A new study shows significant trends in enterprise use of external contractors; growing enterprise demand for on-demand support, influx of highly skilled contractors into the workforce, business challenges, and increased individual interest in flexible work structures. Together, the findings point to a universal movement toward an on-demand white collar workforce.
The research study, “On the Verge of a White Collar Gig Economy: On-Demand Workforce Trends According to Today’s Business Leaders," was commissioned by Mavenlink, a provider of cloud-based software for the modern services organization and a Gartner Cool Vendor.
Top findings include:
- 94% of business leaders plan to continue using or expand their use of skilled contractors for specialized roles in the next year.
- 79% of executives state leveraging contractors is a competitive advantage, citing an increase in agility as the primary benefit.
- 47% state they are looking to hire contractors to fill management and senior executive roles, including c-suite contractors.
- 69% of organizations have inadequate support structures and policies for managing on-demand talent, and 77% state they do not understand what changes are required to better manage contractors.
- 63% of executives would switch to a contract model, given the opportunity.
- Job security--not benefits--is the number one reason full time employees remain in their role. 62% of white collar workers prioritize security, while only 23% rate benefits as the most important.
Trend One: On-Demand Workers: A Competitive Advantage
Business landscapes are changing at an unprecedented rate, and the accelerated pace of work has made rapid adaptability crucial for success. Traditionally, enterprises have heavily valued in-house resources, but those structures no longer function as effectively. Companies need to evolve, expand, and change direction faster than they can hire and train, or implement new processes. As a result, they’ve turned to third-party contractors for on-demand support.
According to the research found in “On the Verge of a White Collar Gig Economy”, 61% of business leaders consider agility critical to success, and 79% consider the use of contractors to be a competitive advantage. All of these also intend to increase their utilization of contractors over the next year. This will allow them to scale at will, accessing a broader pool of talent and workers with more specialized skills, without heavy financial or time investments.
Trend Two: Expert-Level Workers in Demand
Demand for contractors is not limited to low-level positions. 47% of executives are seeking temporary hires for management, senior executive, and even c-suite roles. The two qualities leaders value most in potential candidates are specialized degrees (35%) and a decade or more of experience (29%). These highly skilled upper-level workers add immediate value in strategic areas, without requiring lengthy onboarding. The most heavily demanded specialty is IT expertise.
Trend Three: Employers Grappling with a Changing Workforce
Business strategy has outpaced business structure, and companies frequently engage contractors without a clear system for managing them.

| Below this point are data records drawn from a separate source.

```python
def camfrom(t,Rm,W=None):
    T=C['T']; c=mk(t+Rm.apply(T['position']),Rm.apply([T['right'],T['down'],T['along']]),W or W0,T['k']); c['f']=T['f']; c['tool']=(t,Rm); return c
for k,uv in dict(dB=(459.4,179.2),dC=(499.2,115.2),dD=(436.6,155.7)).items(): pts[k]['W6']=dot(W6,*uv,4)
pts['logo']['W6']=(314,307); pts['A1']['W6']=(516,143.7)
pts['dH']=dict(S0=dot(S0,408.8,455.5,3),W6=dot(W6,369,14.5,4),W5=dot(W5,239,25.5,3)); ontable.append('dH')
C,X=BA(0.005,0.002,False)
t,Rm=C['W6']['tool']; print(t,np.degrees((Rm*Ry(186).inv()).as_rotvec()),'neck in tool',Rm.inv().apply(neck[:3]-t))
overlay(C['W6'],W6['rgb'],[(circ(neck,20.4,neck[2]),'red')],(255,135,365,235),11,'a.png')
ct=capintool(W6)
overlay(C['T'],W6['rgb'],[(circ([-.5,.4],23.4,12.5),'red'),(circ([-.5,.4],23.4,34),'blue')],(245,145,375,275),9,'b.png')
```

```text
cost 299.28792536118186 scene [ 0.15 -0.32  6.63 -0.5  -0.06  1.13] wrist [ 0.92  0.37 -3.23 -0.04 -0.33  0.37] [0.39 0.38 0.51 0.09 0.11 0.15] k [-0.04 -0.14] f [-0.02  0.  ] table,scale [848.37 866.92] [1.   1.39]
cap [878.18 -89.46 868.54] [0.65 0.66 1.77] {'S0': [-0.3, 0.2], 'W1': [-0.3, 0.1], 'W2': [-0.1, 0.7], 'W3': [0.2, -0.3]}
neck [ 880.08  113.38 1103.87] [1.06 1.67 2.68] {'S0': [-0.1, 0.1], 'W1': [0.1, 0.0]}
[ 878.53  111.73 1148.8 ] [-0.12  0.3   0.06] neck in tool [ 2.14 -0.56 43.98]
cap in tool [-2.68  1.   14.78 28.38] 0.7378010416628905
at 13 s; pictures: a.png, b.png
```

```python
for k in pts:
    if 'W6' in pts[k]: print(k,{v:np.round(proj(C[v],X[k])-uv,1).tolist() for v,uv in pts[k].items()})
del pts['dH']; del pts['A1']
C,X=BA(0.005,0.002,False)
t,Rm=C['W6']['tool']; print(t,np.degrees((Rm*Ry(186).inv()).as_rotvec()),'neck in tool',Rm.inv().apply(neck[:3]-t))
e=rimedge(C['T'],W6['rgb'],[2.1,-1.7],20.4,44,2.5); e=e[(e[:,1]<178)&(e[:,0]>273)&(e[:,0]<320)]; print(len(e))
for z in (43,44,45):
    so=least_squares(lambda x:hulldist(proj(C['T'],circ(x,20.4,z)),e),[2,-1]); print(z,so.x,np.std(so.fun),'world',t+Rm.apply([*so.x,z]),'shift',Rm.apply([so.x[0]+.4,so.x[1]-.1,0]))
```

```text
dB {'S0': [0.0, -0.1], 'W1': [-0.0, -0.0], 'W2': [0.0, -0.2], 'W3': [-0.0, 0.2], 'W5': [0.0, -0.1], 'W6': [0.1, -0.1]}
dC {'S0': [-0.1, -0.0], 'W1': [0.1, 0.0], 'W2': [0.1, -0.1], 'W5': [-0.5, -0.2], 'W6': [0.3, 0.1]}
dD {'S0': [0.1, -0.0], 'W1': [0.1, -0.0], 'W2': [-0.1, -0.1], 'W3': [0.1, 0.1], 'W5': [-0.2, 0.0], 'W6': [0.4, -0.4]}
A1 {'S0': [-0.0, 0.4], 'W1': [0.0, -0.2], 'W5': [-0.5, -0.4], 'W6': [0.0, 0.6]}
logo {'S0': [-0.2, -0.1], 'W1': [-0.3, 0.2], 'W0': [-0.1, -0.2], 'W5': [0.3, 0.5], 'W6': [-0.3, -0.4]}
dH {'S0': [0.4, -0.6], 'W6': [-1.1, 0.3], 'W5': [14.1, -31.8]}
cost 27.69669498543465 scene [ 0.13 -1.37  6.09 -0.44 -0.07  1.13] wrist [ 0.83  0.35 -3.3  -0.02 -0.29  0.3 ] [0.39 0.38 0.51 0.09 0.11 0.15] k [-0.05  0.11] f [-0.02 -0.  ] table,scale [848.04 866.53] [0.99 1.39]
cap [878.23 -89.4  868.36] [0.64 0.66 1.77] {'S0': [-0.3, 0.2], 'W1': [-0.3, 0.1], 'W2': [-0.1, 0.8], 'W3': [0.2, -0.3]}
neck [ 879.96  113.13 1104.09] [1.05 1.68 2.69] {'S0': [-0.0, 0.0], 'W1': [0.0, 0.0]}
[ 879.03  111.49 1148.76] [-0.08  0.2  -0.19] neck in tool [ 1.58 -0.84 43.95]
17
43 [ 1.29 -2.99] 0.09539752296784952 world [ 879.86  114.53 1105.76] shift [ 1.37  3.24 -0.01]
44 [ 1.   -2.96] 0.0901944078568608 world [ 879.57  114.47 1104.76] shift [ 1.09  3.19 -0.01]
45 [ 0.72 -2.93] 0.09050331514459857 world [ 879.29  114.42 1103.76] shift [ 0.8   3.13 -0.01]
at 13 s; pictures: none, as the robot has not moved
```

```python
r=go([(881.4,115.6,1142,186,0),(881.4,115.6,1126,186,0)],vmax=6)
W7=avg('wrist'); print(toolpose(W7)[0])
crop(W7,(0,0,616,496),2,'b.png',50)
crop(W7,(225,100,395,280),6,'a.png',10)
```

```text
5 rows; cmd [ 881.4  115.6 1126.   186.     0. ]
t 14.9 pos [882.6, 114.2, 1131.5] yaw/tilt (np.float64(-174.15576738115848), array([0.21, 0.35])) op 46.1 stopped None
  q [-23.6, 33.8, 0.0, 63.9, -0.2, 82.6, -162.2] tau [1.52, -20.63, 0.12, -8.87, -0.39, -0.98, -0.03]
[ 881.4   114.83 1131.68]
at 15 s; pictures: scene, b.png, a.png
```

Business leaders are tasked with overseeing a disparate and rapidly changing workforce, coordinating strategy and ensuring consistent performance. This requires insight and control, and articulated policies to stabilize work. However, 69% of participants in the study considered their current processes for managing contractors inadequate, and 34% had no relevant policies at all.
Trend Four: Executives Want In
Employees also stand to benefit from a contract structure, gaining both lifestyle benefits such as schedule flexibility and professional benefits like exposure to a wide array of job experiences. These advantages have prompted high interest in temporary roles: 63% of study participants stated that they would leave their current full time position for consistent contract work.
The primary motivation that business leaders listed for maintaining a full-time job was a sense of security (62%), while only 23% cited benefits and only 10% said salary. 56% of executives had already contracted in the past--a number that is likely to increase in the coming years.
This study, which was sponsored by Mavenlink and led by independent market research firm ResearchNow, conducted interviews with 300 professionals from different organizations with titles of director or above. Participants worked for companies ranging in size from 10-249 employees (26%) to over 10,000 employees (19%). Interviews were conducted in the United States in July 2017.